Monday, December 27, 2010

New Orleans Hornets 93 Atlanta Hawks 86

Boxscore

Team
Poss Off Eff eFG% FT Rate OR% TO%
ATL
86
1.000
45.9
26
18.6
16.3
NO 85
1.094 50
10.7
28.6
9.4

The Christmas break killed Larry Drew's tactical momentum. The Horford Treatment reappeared. As did Josh Powell as part of an expanded, incoherent rotation. Jeff Teague disappeared. And, in his absence, there was no rational approach to guarding Chris Paul. Joe Johnson drew the bulk of the work on that score and his method of standing six feet from Paul, allowing the league's premier point guard essentially warm-up jump shots worked for a half. As did the Atlanta offense.

For "offense," please read that to mean "the jump shots went in." The Hawks made 12 of 26 jump shots (5 of them three-pointers) en route to 55 first half points. They made just 6 of 21 jumpers (4 of them three-pointers) in the 31-point second half. A relative paucity of shots at or near the rim combined with a poor rate of conversion on those should-have-been higher-percentage shots left the Hawks inert and impotent offensively down the stretch.

At the defensive end, as Paul became more aggressive attacking Atlanta's perimeter defenders in pursuit of his own shot, Drew managed to turn his first half unit of Bibby/Crawford/Evans/Powell/Pachulia into a relatively reasonable defensive lineup in retrospect. Joe Johnson can't stay in front of Chris Paul? Bring in Mo Evans to guard him. Josh Smith picks up his fourth foul with 4:07 left in the third quarter? Put Jason Collins in to face a steady diet of pick-and-roll. Mike Bibby (7 points on 8 shots, 5 assists, just 1 turnover thanks to his teammates salvaging some truly poor passes when under pressure from Paul) and Jamal Crawford (10 points on 9 shots, 5 turnovers) are playing poorly offensively and must both be hidden from Paul defensively? Leave them both on the court for the final 18:03* and play some zone. Playing three poor defensive guards causing problems throughout the second half? Never play Josh Smith and Marvin Williams at the same time over the final 18:03.

*This didn't actually happen. In my amazement over Mo Evans being put in the game specifically to guard Chris Paul, I did not note that he replaced Bibby. I also missed the chance at correcting my error when examining the play-by-play. Jamal Crawford played the final 18:03 of the game (during which time he committed four of his five turnovers). Bibby only played alongside him for 15:16 of that stretch.

Drew consistently aggravated the potential damage of the admittedly limited defensive options at his disposal. Marvin Williams, Mo Evans, and Jason Collins can be useful defensive players but not when Williams is used at power forward, when Evans plays small forward alongside Bibby and Crawford, or when Evans and Collins are asked to stop Chris Paul from running pick-and-roll over and over and over.

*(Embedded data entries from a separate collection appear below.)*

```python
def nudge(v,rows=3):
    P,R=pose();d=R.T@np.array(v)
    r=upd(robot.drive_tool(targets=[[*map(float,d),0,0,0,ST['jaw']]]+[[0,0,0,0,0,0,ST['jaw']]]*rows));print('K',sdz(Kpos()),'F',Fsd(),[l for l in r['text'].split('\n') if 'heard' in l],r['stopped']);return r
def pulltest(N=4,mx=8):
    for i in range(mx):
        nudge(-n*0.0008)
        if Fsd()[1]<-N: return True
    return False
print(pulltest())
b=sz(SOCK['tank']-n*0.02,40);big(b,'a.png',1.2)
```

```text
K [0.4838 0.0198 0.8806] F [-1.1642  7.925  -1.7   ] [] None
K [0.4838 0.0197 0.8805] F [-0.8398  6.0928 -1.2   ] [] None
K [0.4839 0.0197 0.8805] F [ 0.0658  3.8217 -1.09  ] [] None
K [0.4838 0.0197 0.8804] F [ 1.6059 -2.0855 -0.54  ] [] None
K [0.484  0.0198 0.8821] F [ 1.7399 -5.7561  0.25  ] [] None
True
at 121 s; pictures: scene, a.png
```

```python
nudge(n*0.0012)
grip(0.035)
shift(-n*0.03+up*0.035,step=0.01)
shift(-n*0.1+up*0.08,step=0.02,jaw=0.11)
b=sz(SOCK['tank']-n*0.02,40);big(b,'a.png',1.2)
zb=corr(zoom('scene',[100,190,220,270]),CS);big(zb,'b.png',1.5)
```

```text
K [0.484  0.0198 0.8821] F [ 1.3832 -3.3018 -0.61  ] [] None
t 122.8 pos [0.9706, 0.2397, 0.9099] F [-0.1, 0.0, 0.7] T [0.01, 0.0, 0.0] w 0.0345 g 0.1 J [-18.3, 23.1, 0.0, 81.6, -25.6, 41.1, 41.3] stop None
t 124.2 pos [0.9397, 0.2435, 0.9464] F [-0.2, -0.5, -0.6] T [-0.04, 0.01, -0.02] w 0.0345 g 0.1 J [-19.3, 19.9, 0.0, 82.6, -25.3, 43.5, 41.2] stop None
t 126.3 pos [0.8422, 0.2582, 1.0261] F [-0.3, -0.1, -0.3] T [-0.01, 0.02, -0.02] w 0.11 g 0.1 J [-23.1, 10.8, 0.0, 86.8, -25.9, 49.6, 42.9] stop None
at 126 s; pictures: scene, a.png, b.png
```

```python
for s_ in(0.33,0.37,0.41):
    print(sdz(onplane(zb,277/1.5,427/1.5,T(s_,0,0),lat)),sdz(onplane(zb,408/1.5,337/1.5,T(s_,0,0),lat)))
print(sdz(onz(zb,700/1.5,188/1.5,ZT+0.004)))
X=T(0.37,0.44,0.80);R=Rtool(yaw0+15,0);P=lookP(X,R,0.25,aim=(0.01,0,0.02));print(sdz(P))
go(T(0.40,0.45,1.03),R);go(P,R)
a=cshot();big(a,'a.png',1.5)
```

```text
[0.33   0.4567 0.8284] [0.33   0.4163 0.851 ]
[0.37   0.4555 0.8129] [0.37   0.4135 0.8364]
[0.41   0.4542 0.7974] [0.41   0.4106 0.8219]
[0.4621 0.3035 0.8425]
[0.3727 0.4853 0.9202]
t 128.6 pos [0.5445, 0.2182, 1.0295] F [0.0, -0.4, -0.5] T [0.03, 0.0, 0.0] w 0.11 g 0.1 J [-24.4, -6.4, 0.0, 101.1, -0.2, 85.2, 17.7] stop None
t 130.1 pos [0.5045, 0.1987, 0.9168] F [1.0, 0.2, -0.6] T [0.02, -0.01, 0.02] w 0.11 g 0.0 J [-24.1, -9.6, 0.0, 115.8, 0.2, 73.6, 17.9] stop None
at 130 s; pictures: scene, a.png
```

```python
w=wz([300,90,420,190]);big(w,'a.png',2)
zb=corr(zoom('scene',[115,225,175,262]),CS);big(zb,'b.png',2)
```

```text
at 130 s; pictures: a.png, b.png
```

With the exception of Josh Powell (whose limitations should be obvious to anyone with access to game tape or Basketball-Reference.com or Basketball Value or 82games.com), Drew has been around these players for between two and seven seasons and, on this night, demonstrated no understanding of their strengths and weaknesses. It's not encouraging. Especially considering the understanding the rest of the league demonstrates about the Hawks: attack them off the dribble, attack the offensive glass as the frontcourt deals with dribble penetration, attack them in transition, encourage them to take jump shots, rebound the misses. Some teams (Cleveland, for example) lack the talent to beat the Hawks but that doesn't mean they don't know how to go about trying to beat the Hawks. Do the Hawks know how to give themselves the best chance at winning games?

2 comments:

jrauch said...

I firmly believe we hired/promoted a guy who has no idea what he is doing.

Why has Jeff Teague been buried back in whatever hole LD decided to put him in? Why is there this unflappable belief that Joe Johnson is a good perimeter defender when he clearly isn't.

Bret LaGree said...

I presume that any apparently delusional belief in Joe Johnson's abilities to be some combination of Stockholm Syndrome and sucking up to the bosses.